Growing your family shouldn’t mean shrinking your financial goals
Welcoming a bundle of joy is an exciting time—but it also comes with a million and one questions to answer. How are my partner and I splitting parenting duties? Will we sleep train our baby? Will we ever agree on a name?
All are important questions, but consider also the financial questions that arrive along with your little one. The 2015 Expenditures on Children by Families report, released in January 2017 from the United States Department of Agriculture, estimates that it costs parents an average of $233,610 to raise a child to age 18. This not only affects your everyday expenses—diapers and formula can be expensive!—but can also affect your long-term savings goals, such as a retirement fund.
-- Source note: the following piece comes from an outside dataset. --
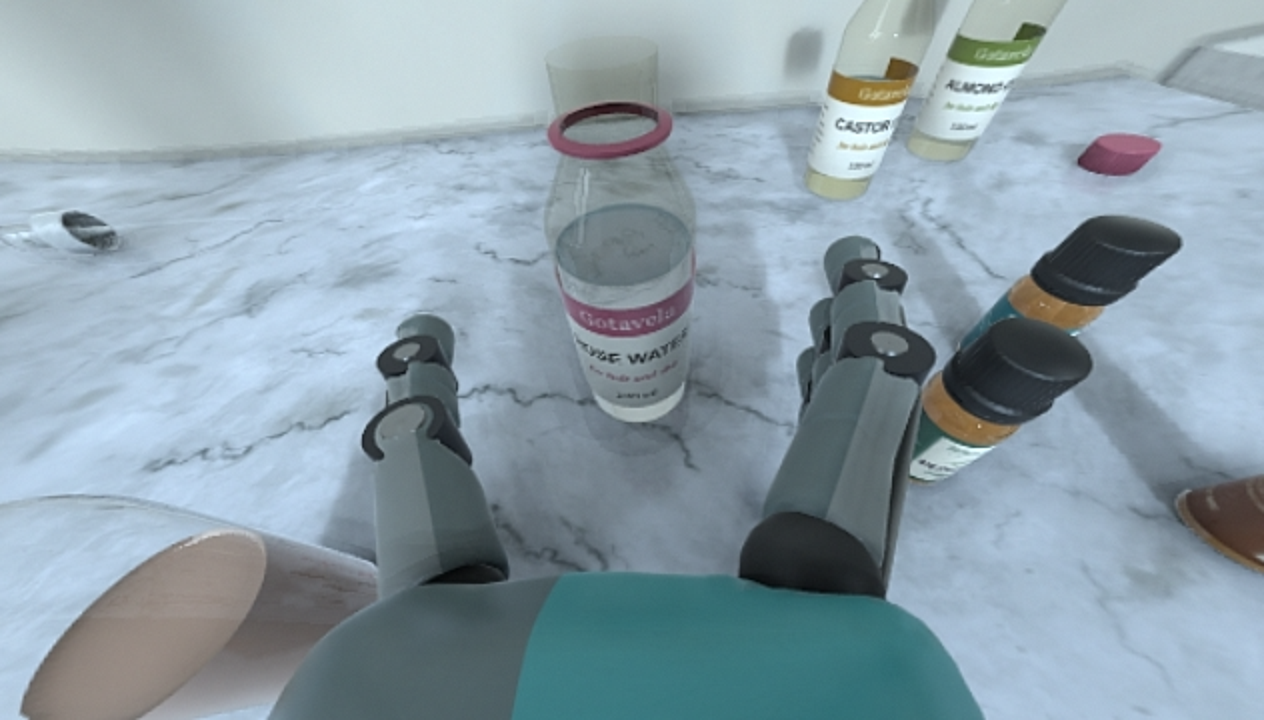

These three approaches will help you address your family’s changing financial needs while remaining on track with your other financial goals:
Prep for post-baby budgeting
A general rule of thumb for expectant and new parents: Prepare early. If you’re already hoarding paint swatches and nursery catalogs, it’s time to start treating your new financial reality with the same level of enthusiasm. Evaluate how your income and expenses will change once the baby comes.
Although there has been an increase in company paternity or second-parent leave policies, maternity leave is still the more common approach for working parents. The majority of company maternity plans are unpaid, so with your income likely stalled for six to eight weeks, it’s important to ramp up savings to pay for for medical, child care, and everyday expenses.
If you’re enrolled in a company-sponsored 401(k) plan, maximize contributions during your pregnancy to make sure you’re getting the highest match from your employer. This is also a good time to re-evaluate your budget, cutting out discretionary expenses to put more money aside for saving or investing.
(Au) pair your planning
Now’s the time to explore a pairing that doesn’t involve onesies and tiny shoes. Your financial plan will go hand in hand with your parenting strategy, and each decision can impact how much money you’re able to set aside for the future.
First, decide with your partner the kind of child care you’re comfortable with. Do you plan to hire a nanny, join a daycare, or will you or your partner consider stay-at-home parenting? While each option comes with its own benefits, each also puts a dent in your wallet.
It’s also important to discuss the types of childhood experiences you want your children to have. Will you plan yearly vacations to Disney World? Will your children be involved in music, sports, or other activities? These choices will also affect your ability to meet long-term saving goals as your children get older.
While these decisions are certainly important, don’t forget to make plans for you! As parents, you want to give your children everything, but it’s important to keep yourselves in mind, too. This is where a financial plan can really help—by establishing a strategy for meeting your goals, you’re setting yourself up for personal and family success.
Call in reinforcements
Just as you’re looking for the right doctor, midwife, or nanny to fit your needs, consider adding a financial expert to this list as a partner in your financial journey. A trusted representative can develop a plan that accounts for both your short- and long-term goals, and can become a valuable resource for advice during life changes like having more kids, buying a new house or changing careers.
Another advantage to seeking out professional advice is that it can help keep your priorities in check. It can be easy to let your dreams and goals take a back seat, but it’s important to maintain a balance.
For example, if you’re struggling to save for both your child’s college fund and retirement, you should focus on your retirement first. There are other ways to fund your children’s education—such as loans and scholarships—but once you retire, you only have what you’ve put aside. A financial representative can recommend the best ways to maximize your retirement savings while still supporting your children’s dreams.
With these tips in mind, you can begin making your finances one less uncertainty—and focus on bringing up baby.